Britain's red-hot housing market showed further signs of cooling last month, according to two separate reports that showed prices fell.

Britain's red-hot housing market showed further signs of cooling last month, according to two separate reports that showed prices fell.

The average property price fell 0.11 per cent in July, a back-to-back monthly decline that helped the annual rate of house price inflation ease to 10.3 per cent - its lowest level since January - the National Association of Estate Agents (NAEA) said yesterday.

A survey of the trade body's 10,000 members revealed that the slowdown is expected to continue for the rest of the year, with estate agents predicting asking prices will slip by an average of 1.55 per cent.

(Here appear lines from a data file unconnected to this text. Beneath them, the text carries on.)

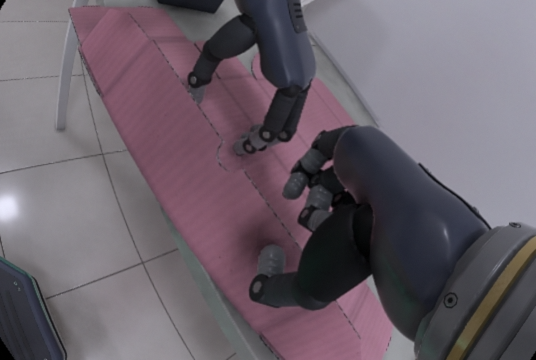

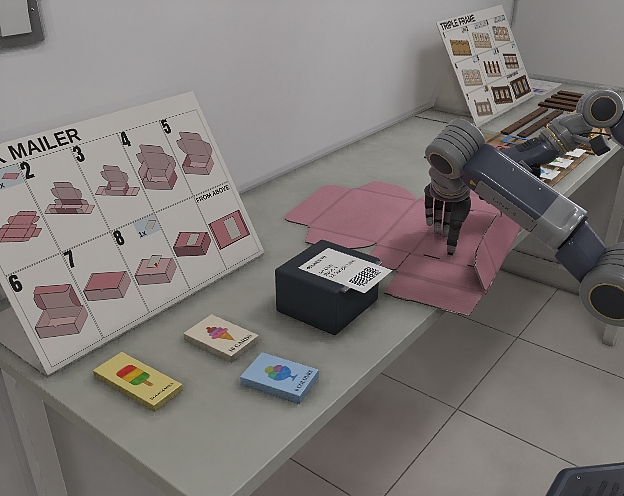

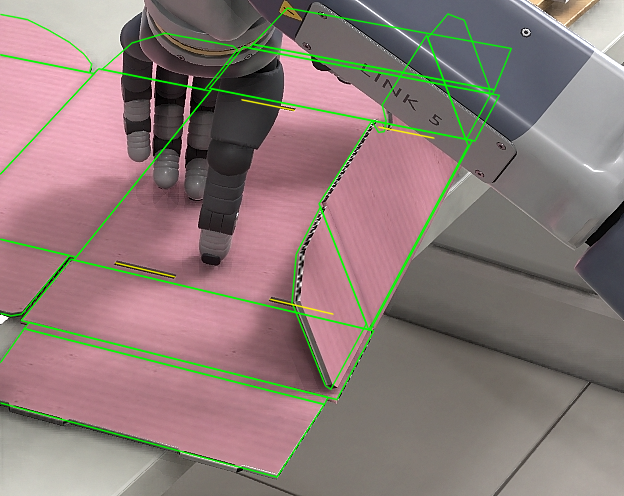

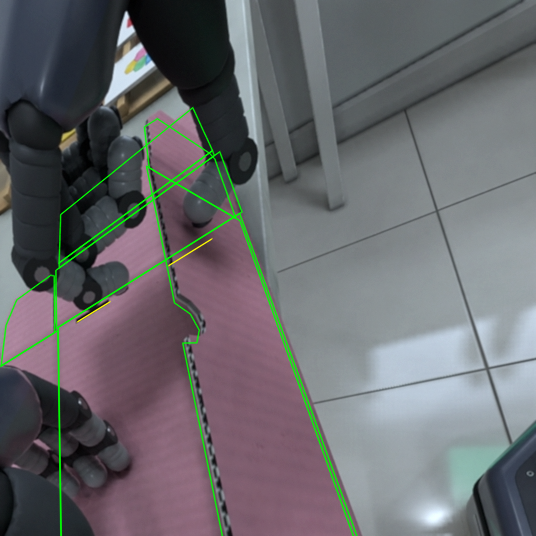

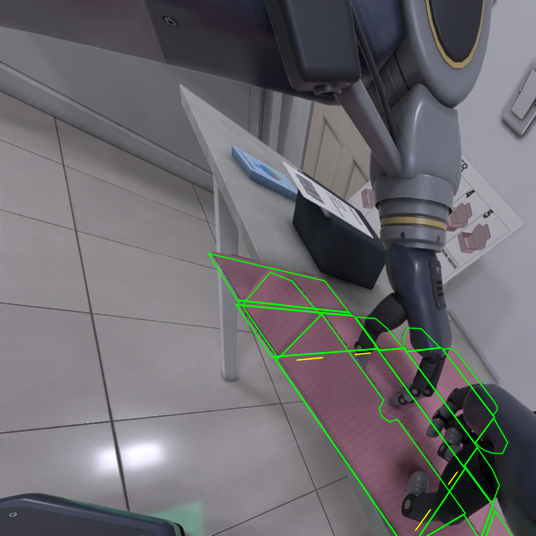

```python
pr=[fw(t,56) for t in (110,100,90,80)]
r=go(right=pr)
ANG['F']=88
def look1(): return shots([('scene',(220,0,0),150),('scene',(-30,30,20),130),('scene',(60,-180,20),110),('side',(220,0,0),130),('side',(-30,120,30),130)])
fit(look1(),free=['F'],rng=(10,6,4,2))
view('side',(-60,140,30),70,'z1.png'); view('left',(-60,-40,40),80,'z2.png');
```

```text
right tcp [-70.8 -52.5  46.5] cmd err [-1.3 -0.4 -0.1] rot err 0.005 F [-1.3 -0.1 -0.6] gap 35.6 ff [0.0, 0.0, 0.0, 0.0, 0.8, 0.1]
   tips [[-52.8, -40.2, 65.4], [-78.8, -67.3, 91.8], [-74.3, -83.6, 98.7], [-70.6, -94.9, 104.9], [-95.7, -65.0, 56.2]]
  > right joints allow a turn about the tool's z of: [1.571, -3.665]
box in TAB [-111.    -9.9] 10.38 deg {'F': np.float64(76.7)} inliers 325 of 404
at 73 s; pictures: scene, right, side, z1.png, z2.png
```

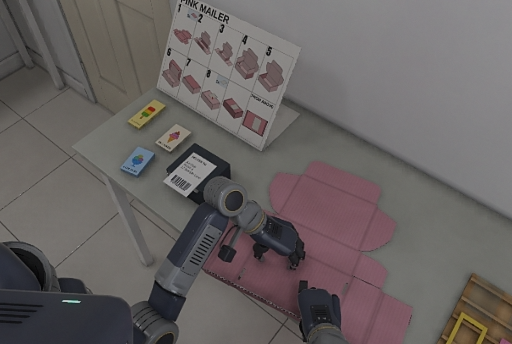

Their view is borne out by a report published today that shows average asking prices across England and Wales fell 2 per cent last year. Five interest rate rises since November have taken their toll, with asking prices in the five weeks to 14 August falling to £192,335 from £196,198, Rightmove, the property website, said. The slowdown meant its measure of annual house price inflation fell in July for the first time in seven months, to 15.7 per cent.

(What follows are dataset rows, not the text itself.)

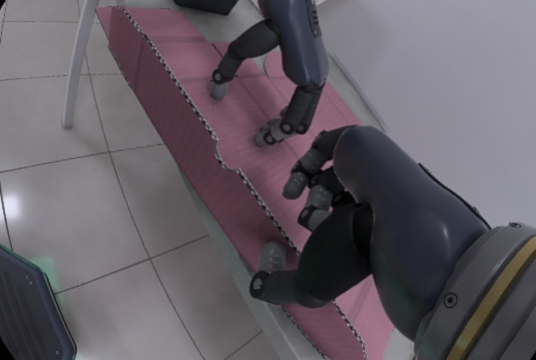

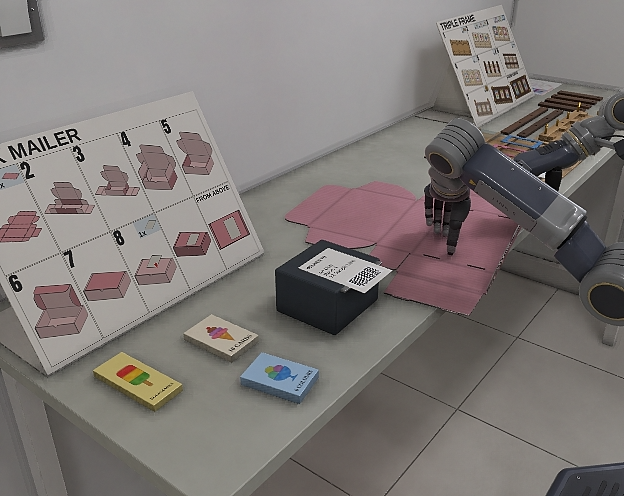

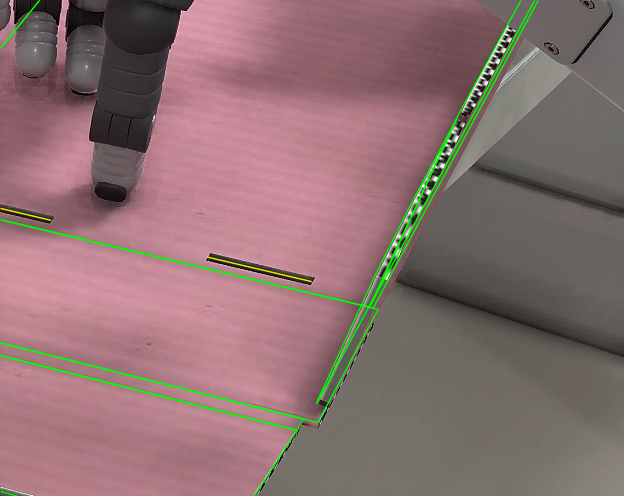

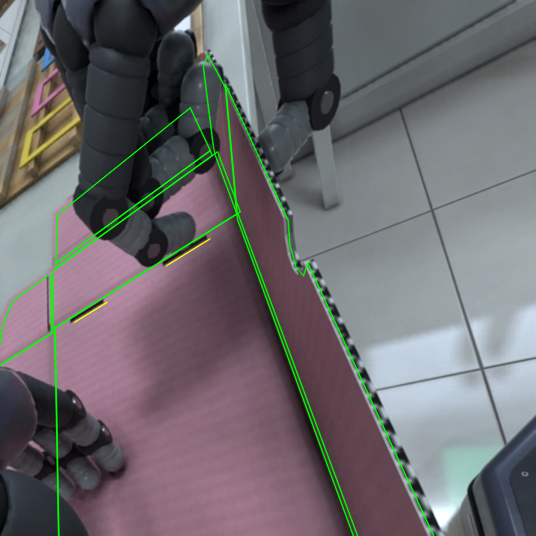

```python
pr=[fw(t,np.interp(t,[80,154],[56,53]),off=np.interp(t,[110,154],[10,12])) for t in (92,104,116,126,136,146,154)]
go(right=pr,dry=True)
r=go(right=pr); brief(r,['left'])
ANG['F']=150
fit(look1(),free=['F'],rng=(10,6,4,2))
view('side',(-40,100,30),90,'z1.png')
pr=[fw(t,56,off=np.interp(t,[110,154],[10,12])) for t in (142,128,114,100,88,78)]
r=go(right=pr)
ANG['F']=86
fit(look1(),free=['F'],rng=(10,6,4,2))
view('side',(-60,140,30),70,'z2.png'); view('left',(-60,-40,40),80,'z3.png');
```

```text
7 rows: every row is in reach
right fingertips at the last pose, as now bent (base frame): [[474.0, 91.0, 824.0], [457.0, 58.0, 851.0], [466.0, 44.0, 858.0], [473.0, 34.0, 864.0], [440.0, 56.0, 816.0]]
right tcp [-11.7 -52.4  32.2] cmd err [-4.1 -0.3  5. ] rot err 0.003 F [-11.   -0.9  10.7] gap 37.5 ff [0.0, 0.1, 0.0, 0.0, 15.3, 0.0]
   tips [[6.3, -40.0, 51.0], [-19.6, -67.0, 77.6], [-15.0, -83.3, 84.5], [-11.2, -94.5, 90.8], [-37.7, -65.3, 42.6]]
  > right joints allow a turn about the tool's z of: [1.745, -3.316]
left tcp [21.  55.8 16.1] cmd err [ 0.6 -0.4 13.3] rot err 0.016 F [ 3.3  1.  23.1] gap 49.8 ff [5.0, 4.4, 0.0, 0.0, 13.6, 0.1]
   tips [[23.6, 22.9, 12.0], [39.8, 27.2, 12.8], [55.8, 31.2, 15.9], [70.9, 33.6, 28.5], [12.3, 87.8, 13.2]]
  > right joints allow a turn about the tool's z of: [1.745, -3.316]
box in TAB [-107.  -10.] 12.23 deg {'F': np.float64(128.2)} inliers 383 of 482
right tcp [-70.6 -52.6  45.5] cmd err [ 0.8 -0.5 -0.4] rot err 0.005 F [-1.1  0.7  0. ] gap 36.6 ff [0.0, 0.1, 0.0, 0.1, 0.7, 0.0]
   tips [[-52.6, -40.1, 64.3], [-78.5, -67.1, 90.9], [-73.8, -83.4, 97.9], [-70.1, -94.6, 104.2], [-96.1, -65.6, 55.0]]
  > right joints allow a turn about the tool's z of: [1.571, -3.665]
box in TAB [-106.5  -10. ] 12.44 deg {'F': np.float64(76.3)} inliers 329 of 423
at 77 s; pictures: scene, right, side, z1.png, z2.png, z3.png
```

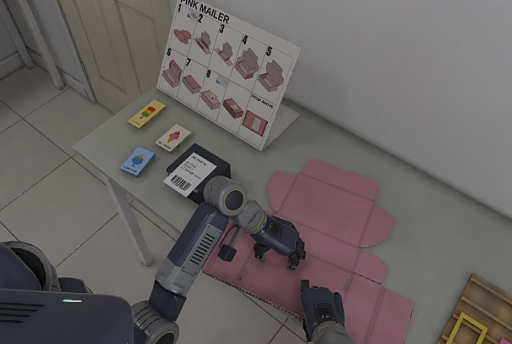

Miles Shipman, Rightmove's commercial director, said: "Buyers are having to accept that the market has turned and that realism is the order of the day in setting their prices. Here [the slowdown] is clear as daylight for everyone to see."

The NAEA said all indicators of activity fell during July, led by large falls in the number of enquiries from new buyers, as well as a steady decrease in the number of homes on the market and new instructions. Their members said the volume of business in July fell 5 per cent on average when compared with the same month last year, while properties took almost twice as long to sell in July as during June at 12 weeks.

Richard Hair, the association's president, said: "The feedback we are receiving from estate agents at the front line indicates a definite slowing down in the housing market. Both buyers and sellers are starting to exert caution following further rate rises and warnings about the future of the market."

The Bank of England's Governor, Mervyn King, has issued several warnings to homeowners over the past few months about the need to consider the possible future path of interest rates.